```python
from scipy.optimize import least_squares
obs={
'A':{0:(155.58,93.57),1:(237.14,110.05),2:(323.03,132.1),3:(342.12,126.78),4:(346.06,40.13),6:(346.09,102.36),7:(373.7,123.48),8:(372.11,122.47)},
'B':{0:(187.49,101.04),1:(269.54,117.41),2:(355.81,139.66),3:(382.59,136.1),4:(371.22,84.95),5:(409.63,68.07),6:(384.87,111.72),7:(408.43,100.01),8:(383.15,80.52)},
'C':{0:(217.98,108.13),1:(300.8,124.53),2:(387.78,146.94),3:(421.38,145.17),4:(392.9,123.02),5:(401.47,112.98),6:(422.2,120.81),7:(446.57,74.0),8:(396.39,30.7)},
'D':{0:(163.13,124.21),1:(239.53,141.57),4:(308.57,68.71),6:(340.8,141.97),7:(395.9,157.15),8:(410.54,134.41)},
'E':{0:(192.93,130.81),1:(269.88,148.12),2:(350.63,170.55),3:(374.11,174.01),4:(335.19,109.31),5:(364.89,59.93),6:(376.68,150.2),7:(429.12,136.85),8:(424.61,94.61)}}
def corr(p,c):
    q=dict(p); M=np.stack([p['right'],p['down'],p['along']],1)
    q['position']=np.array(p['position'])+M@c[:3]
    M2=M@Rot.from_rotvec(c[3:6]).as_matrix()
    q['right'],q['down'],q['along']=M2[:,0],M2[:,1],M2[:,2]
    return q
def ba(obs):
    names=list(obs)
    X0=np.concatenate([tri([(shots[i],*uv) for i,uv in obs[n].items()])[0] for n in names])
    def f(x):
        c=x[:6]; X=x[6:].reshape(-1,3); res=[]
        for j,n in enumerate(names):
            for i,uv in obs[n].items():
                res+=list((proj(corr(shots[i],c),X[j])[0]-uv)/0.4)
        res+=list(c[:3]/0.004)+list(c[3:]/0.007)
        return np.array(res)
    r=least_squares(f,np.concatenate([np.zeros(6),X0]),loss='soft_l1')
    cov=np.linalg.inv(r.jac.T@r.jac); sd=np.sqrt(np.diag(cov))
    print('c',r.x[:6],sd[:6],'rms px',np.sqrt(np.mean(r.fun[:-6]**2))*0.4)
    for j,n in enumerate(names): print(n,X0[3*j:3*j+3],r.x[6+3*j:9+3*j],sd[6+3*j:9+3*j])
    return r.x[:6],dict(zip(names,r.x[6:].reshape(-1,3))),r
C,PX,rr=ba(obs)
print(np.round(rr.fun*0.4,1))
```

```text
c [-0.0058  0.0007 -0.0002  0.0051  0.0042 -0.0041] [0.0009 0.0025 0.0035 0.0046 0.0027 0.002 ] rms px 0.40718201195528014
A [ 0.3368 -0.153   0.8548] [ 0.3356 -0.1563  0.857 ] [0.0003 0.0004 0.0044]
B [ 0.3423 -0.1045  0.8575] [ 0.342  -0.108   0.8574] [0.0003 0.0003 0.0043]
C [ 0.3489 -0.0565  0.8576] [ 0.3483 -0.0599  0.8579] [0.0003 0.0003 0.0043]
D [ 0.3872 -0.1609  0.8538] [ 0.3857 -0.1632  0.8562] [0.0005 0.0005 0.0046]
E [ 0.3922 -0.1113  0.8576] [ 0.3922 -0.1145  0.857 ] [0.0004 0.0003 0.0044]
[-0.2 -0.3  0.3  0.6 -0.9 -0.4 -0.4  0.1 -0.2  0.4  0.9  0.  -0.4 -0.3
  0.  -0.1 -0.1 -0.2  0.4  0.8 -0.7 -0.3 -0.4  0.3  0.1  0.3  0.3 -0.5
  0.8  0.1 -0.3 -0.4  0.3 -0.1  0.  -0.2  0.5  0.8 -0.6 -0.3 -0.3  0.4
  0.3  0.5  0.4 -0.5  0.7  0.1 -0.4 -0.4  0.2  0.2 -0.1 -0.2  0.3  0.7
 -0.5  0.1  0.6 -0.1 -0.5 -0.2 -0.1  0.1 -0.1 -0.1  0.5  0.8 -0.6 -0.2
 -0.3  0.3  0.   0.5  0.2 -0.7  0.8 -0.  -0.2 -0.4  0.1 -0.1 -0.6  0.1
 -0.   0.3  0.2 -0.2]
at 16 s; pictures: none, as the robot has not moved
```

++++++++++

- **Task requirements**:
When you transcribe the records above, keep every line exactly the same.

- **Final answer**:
```python
from scipy.optimize import least_squares
obs={
'A':{0:(155.58,93.57),1:(237.14,110.05),2:(323.03,132.1),3:(342.12,126.78),4:(346.06,40.13),6:(346.09,102.36),7:(373.7,123.48),8:(372.11,122.47)},
'B':{0:(187.49,101.04),1:(269.54,117.41),2:(355.81,139.66),3:(382.59,136.1),4:(371.22,84.95),5:(409.63,68.07),6:(384.87,111.72),7:(408.43,100.01),8:(383.15,80.52)},
'C':{0:(217.98,108.13),1:(300.8,124.53),2:(387.78,146.94),3:(421.38,145.17),4:(392.9,123.02),5:(401.47,112.98),6:(422.2,120.81),7:(446.57,74.0),8:(396.39,30.7)},
'D':{0:(163.13,124.21),1:(239.53,141.57),4:(308.57,68.71),6:(340.8,141.97),7:(395.9,157.15),8:(410.54,134.41)},
'E':{0:(192.93,130.81),1:(269.88,148.12),2:(350.63,170.55),3:(374.11,174.01),4:(335.19,109.31),5:(364.89,59.93),6:(376.68,150.2),7:(429.12,136.85),8:(424.61,94.61)}}
def corr(p,c):
    q=dict(p); M=np.stack([p['right'],p['down'],p['along']],1)
    q['position']=np.array(p['position'])+M@c[:3]
    M2=M@Rot.from_rotvec(c[3:6]).as_matrix()
    q['right'],q['down'],q['along']=M2[:,0],M2[:,1],M2[:,2]
    return q
def ba(obs):
    names=list(obs)
    X0=np.concatenate([tri([(shots[i],*uv) for i,uv in obs[n].items()])[0] for n in names])
    def f(x):
        c=x[:6]; X=x[6:].reshape(-1,3); res=[]
        for j,n in enumerate(names):
            for i,uv in obs[n].items():
                res+=list((proj(corr(shots[i],c),X[j])[0]-uv)/0.4)
        res+=list(c[:3]/0.004)+list(c[3:]/0.007)
        return np.array(res)
    r=least_squares(f,np.concatenate([np.zeros(6),X0]),loss='soft_l1')
    cov=np.linalg.inv(r.jac.T@r.jac); sd=np.sqrt(np.diag(cov))
    print('c',r.x[:6],sd[:6],'rms px',np.sqrt(np.mean(r.fun[:-6]**2))*0.4)
    for j,n in enumerate(names): print(n,X0[3*j:3*j+3],r.x[6+3*j:9+3*j],sd[6+3*j:9+3*j])
    return r.x[:6],dict(zip(names,r.x[6:].reshape(-1,3))),r
C,PX,rr=ba(obs)
print(np.round(rr.fun*0.4,1))
```

```text
c [-0.0058  0.0007 -0.0002  0.0051  0.0042 -0.0041] [0.0009 0.0025 0.0035 0.0046 0.0027 0.002 ] rms px 0.40718201195528014
A [ 0.3368 -0.153   0.8548] [ 0.3356 -0.1563  0.857 ] [0.0003 0.0004 0.0044]
B [ 0.3423 -0.1045  0.8575] [ 0.342  -0.108   0.8574] [0.0003 0.0003 0.0043]
C [ 0.3489 -0.0565  0.8576] [ 0.3483 -0.0599  0.8579] [0.0003 0.0003 0.0043]
D [ 0.3872 -0.1609  0.8538] [ 0.3857 -0.1632  0.8562] [0.0005 0.0005 0.0046]
E [ 0.3922 -0.1113  0.8576] [ 0.3922 -0.1145  0.857 ] [0.0004 0.0003 0.0044]
[-0.2 -0.3  0.3  0.6 -0.9 -0.4 -0.4  0.1 -0.2  0.4  0.9  0.  -0.4 -0.3
  0.  -0.1 -0.1 -0.2  0.4  0.8 -0.7 -0.3 -0.4  0.3  0.1  0.3  0.3 -0.5
  0.8  0.1 -0.3 -0.4  0.3 -0.1  0.  -0.2  0.5  0.8 -0.6 -0.3 -0.3  0.4
  0.3  0.5  0.4 -0.5  0.7  0.1 -0.4 -0.4  0.2  0.2 -0.1 -0.2  0.3  0.7
 -0.5  0.1  0.6 -0.1 -0.5 -0.2 -0.1  0.1 -0.1 -0.1  0.5  0.8 -0.6 -0.2
 -0.3  0.3  0.   0.5  0.2 -0.7  0.8 -0.  -0.2 -0.4  0.1 -0.1 -0.6  0.1
 -0.   0.3  0.2 -0.2]
at 16 s; pictures: none, as the robot has not moved
```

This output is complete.